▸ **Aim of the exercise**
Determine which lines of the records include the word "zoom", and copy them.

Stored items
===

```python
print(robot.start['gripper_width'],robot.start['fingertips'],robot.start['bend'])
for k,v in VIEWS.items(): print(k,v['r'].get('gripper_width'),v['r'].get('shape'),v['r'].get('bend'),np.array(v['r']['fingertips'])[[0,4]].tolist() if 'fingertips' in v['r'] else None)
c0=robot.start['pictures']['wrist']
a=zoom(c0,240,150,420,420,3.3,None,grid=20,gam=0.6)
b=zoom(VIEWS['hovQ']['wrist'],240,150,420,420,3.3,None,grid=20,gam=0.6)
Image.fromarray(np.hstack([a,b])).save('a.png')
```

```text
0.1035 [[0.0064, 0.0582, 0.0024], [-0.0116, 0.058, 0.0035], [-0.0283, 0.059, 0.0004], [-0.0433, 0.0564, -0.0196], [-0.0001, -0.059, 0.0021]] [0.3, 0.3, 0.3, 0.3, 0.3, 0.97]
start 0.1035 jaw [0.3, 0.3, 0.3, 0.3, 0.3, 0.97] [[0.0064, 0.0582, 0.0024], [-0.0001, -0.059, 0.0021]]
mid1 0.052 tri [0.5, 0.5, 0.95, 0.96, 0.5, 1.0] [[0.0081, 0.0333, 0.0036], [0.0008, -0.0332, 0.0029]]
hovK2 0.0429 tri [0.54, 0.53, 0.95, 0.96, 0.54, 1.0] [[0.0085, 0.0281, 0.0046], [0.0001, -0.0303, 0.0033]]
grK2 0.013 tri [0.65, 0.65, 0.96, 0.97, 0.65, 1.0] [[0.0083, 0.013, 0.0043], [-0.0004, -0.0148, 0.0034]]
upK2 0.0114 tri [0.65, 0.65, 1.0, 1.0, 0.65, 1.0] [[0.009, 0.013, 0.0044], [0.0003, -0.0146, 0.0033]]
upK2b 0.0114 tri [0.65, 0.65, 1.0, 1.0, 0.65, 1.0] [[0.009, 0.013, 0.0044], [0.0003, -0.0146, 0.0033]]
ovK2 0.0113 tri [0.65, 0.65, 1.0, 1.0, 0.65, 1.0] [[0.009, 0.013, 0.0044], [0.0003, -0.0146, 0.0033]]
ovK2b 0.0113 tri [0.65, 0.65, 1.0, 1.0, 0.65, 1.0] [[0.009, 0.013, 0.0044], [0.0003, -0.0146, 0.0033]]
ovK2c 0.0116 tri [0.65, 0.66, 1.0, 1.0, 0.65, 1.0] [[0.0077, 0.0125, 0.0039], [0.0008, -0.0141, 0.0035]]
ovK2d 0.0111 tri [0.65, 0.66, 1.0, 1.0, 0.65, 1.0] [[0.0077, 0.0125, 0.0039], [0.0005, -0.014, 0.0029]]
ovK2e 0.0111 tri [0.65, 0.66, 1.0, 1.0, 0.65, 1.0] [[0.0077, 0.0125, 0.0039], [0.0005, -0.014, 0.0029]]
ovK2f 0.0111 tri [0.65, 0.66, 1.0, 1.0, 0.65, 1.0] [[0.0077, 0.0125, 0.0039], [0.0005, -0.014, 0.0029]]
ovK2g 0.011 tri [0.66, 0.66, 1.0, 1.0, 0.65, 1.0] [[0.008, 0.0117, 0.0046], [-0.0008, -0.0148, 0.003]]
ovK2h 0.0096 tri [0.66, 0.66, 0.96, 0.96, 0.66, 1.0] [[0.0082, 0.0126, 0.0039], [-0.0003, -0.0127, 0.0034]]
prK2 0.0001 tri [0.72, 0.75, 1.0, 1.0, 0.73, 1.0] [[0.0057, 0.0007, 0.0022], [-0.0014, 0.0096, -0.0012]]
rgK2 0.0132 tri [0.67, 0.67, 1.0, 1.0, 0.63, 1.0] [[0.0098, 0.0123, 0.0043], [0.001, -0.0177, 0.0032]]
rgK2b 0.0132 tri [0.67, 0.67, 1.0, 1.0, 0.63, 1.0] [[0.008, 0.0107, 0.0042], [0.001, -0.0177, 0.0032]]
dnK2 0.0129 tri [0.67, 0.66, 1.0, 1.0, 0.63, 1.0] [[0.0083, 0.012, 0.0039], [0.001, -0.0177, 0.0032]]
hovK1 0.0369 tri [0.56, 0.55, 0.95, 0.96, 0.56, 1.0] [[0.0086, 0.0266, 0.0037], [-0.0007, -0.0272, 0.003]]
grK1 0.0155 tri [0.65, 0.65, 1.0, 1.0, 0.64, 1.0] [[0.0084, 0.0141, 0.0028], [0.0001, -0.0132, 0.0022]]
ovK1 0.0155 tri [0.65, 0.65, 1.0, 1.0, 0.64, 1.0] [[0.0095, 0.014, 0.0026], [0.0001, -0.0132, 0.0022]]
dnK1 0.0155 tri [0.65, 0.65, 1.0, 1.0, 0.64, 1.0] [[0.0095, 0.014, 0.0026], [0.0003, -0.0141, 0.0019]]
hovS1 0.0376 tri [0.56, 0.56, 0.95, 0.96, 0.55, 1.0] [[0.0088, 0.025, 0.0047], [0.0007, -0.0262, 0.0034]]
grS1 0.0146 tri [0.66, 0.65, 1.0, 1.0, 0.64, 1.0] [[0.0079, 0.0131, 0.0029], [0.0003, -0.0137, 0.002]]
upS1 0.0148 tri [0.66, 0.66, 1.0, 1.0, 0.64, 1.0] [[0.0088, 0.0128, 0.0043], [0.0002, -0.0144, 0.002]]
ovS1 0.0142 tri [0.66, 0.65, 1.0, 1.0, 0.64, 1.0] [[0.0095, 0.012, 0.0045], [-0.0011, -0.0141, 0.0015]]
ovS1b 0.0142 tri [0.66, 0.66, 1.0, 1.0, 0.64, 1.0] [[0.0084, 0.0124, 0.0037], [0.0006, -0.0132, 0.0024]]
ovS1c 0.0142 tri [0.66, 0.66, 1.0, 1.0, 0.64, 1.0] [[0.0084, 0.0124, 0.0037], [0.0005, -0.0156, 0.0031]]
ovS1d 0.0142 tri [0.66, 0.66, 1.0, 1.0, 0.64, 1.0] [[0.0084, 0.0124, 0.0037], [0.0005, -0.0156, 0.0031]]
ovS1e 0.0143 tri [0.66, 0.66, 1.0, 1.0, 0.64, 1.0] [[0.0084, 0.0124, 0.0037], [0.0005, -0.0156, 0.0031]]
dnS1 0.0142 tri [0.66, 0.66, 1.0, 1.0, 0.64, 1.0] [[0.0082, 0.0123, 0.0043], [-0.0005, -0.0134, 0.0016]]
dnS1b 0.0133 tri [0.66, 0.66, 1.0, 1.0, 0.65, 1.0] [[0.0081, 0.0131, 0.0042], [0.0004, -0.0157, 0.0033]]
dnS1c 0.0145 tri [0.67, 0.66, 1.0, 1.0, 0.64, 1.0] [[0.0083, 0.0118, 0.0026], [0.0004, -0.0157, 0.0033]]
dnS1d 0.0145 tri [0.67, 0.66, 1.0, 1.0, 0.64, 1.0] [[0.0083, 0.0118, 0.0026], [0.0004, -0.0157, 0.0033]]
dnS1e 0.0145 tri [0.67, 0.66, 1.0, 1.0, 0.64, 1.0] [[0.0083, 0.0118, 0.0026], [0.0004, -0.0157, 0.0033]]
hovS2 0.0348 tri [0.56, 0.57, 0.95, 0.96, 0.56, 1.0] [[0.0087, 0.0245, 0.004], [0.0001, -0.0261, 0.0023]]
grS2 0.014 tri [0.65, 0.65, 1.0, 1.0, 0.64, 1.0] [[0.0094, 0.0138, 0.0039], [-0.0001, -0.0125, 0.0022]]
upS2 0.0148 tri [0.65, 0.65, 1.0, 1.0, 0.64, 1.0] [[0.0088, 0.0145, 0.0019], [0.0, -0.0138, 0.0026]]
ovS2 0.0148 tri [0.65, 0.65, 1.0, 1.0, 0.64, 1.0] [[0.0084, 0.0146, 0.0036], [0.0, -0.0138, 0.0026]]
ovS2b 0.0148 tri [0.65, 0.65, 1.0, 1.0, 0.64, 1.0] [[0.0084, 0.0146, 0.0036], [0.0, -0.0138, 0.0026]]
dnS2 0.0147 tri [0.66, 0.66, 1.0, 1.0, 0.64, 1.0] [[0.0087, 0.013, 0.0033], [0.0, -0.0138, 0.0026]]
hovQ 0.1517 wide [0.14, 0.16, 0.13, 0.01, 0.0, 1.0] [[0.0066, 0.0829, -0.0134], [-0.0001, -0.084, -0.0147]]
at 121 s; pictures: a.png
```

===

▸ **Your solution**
a=zoom(c0,240,150,420,420,3.3,None,grid=20,gam=0.6)
b=zoom(VIEWS['hovQ']['wrist'],240,150,420,420,3.3,None,grid=20,gam=0.6)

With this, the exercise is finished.